Some of the benefits are: higher printer use rates; reduction in printing; cost saving; and various environmental benefits.

Government Computer News (5 April 2010) has an article called “Printing Money” that states: managed printing is an obvious but overlooked way to cut costs, improve efficiency, and bolster security.”

But there are also a number of questions to consider:

What’s the business model? Why are “printing companies” telling us to buy less printers and to print less? Do car companies tell us to buy less cars and drive less (maybe drive more fuel efficient vehicles, but drive less or buy less?) or do food companies advise us to buy less food or eat less (maybe eat healthier food, but less food)? To some vendors, the business model is simple, if we use their printers and cartridges—rather than a competitor’s—then even if we use less overall, the managed print vendor is getting more business, so for them, the business model makes sense.

What’s the cost model? Analysts claim agencies by moving to managed print solutions “could save at least 25 percent of their printing expenses” and vendors claim hundreds of thousands, if not millions in savings, and that is attractive. However, the cost of commodity printers, even the multifunction ones with fax/copy/scan functions, has come way down, and so has the print cartridges—although they are still too high priced—and we change them not all that often (I just changed one and I can barely remember the last time that I did). As an offset to cost savings, do we need to consider the potential impact to productivity and effectiveness as well as morale—even if the latter is just the “annoyance factor”?

What’s the consumer market doing? When we look at the consumer market, which has in many analyst and consumer opinions jumped ahead of where we are technologically in the office environment, most people have a printer sitting right next to them in their home office—don’t you? I’d venture to say that many people even have separate printers for other family members with their own computers set ups, because cost and convenience (functional)-wise, it just makes sense.

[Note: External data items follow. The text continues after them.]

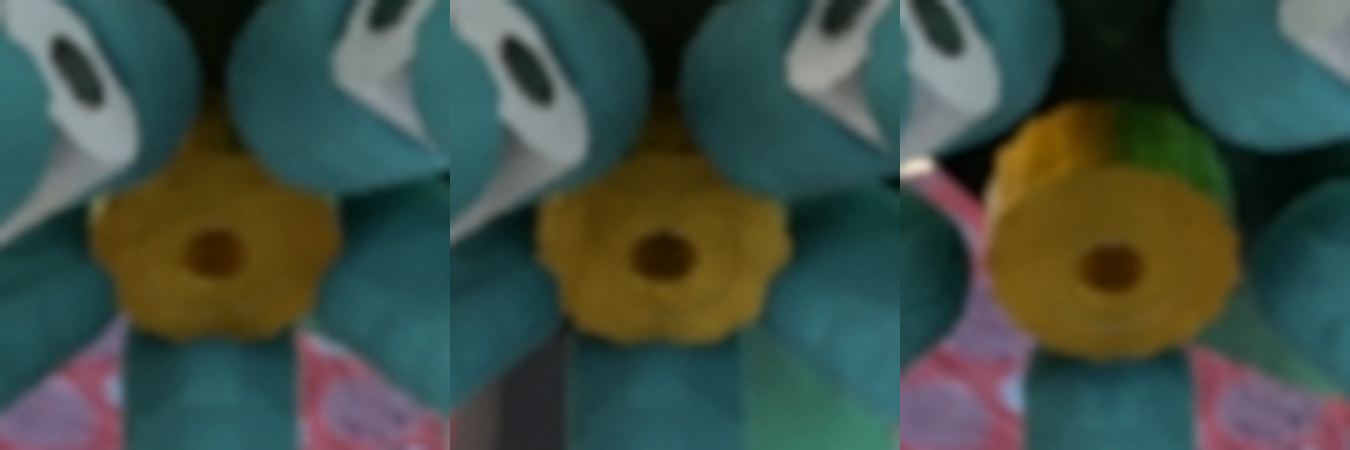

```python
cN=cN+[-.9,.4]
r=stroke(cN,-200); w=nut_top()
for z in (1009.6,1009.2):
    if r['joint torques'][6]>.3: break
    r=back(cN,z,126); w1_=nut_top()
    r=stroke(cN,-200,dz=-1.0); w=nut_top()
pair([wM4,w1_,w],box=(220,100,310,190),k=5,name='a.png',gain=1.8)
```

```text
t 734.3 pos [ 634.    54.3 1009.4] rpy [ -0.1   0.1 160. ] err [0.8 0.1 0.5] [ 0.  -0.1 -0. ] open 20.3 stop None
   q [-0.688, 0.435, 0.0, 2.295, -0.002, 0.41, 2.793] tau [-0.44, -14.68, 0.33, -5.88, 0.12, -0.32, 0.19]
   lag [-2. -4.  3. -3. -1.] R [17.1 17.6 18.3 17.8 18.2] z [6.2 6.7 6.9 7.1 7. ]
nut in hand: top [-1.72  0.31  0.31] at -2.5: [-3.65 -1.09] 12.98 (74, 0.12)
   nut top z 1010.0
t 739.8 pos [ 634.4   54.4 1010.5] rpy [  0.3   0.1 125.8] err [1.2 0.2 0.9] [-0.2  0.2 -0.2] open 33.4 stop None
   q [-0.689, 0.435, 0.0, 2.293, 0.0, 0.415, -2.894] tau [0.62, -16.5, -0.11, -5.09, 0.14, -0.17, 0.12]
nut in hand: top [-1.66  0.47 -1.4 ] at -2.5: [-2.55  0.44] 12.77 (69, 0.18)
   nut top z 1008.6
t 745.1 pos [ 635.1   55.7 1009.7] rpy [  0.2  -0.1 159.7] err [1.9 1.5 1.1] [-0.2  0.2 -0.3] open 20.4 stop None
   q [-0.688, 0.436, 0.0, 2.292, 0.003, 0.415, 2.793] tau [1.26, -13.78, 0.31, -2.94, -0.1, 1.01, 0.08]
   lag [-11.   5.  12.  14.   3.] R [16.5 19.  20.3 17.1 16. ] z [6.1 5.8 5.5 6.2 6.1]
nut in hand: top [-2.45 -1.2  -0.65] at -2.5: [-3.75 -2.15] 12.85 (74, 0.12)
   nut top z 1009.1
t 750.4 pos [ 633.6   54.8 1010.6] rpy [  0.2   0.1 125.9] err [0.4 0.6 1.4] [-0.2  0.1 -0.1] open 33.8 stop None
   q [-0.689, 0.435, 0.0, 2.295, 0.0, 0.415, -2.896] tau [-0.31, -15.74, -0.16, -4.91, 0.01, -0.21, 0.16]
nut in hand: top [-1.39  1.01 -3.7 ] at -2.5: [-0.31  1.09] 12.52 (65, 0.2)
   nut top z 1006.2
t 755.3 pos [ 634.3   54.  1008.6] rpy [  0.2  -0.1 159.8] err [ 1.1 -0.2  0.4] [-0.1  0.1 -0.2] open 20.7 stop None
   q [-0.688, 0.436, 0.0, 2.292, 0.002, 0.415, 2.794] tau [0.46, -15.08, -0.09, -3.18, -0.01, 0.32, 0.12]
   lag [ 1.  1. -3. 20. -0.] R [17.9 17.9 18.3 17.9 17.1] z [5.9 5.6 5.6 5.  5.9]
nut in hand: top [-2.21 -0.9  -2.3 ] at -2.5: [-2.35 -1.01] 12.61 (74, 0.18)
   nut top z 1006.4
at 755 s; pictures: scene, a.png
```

What’s the cultural/technological trend? Culturally and technologically, we are in the “information age,” most people in this country are “information workers,” and we are a fast-paced (and what’s becoming a faster and faster-paced) society where things like turn around time and convenience (e.g. “Just In Time inventory, overnight delivery, microwave dinners, etc.) are really important. Moreover, I ask myself is Generation Y, that is texting and Tweeting and Facebooking—here, there, and everywhere—going to be moving toward giving up there printers or in fact, wanting to print from wherever they are (using the cloud or other services) and get to their documents and information immediately?

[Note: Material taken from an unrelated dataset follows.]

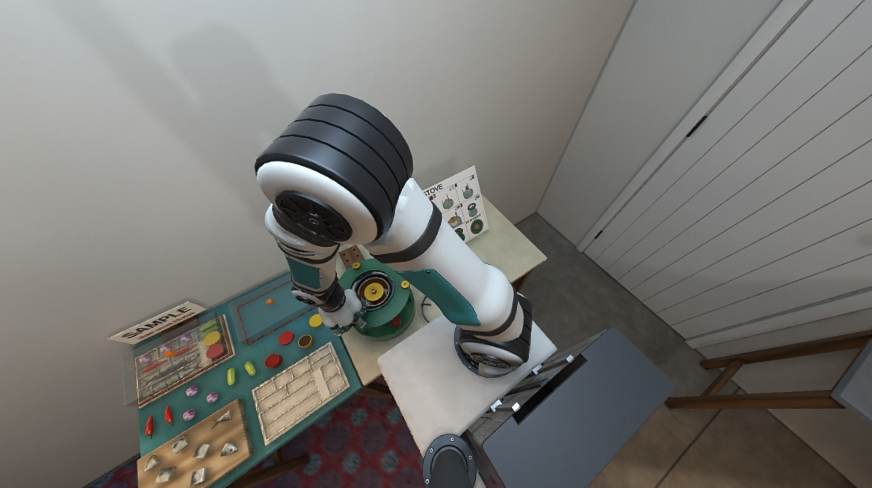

What’s the security impact? Understanding that printing to central printers is secure especially with access cards or pin numbers to get your print jobs, I ask whether in an age, where security and privacy of information (including corporate theft and identity theft) are huge issues, does having a printer close by make sense, especially when dealing with sensitive information like corporate strategy or “trade secrets,” mission security, personnel issues, or acquisition sensitive matters, and so on. Additionally, we can we still achieve the other security benefits of MPS—managing (securing, patching etc.) and monitoring printers and print jobs in a more decentralized model through the same or similar network management functions that we use for our other end user-devices (computers, servers, storage, etc.)

What’s the environmental impact? There are lots of statistics about the carbon footprint from printing—and most I believe is from the paper, not the printers. So perhaps we can print smarter, not only with reducing printers, but also with ongoing education and sensitivity to our environment and the needs of future generations. It goes without saying, that we can and should cut down (significantly) on what and how much we print (and drive, and generally consume, etc.) in a resource constrained environment—planet Earth.

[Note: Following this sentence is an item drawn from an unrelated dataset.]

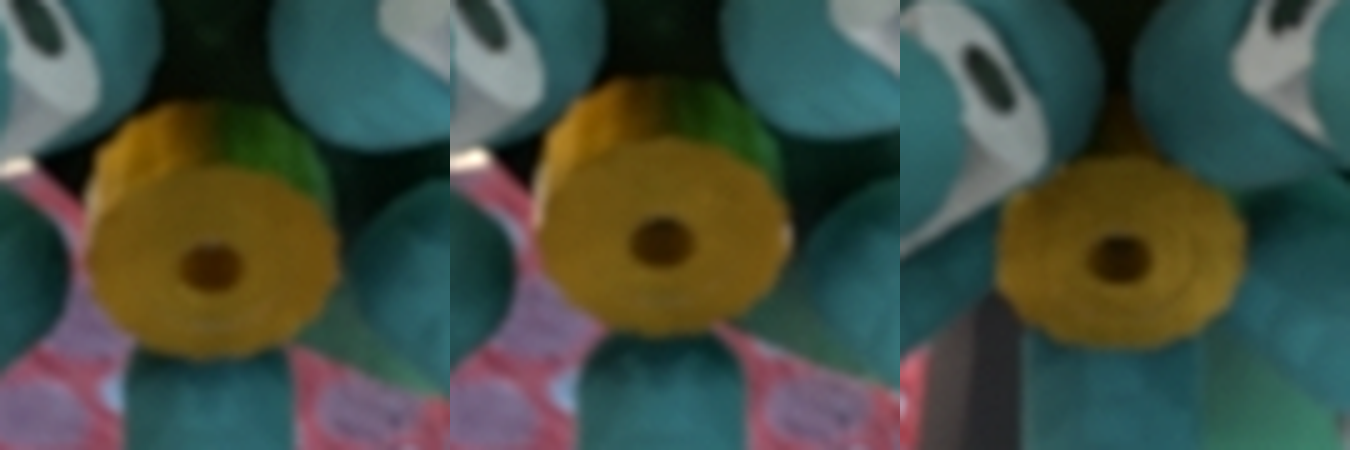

In the end, there are a lot of considerations in moving to managed print solutions and certainly, there is a valid and compelling case to moving to MPS, especially in terms of the potential cost-saving to the organization (and this is particularly important in tough economic environments, like now), but we should also weight others considerations, such as productivity offsets, cultural and technological trends, and overall security and environmental impacts, and come up with what’s best for our organizations.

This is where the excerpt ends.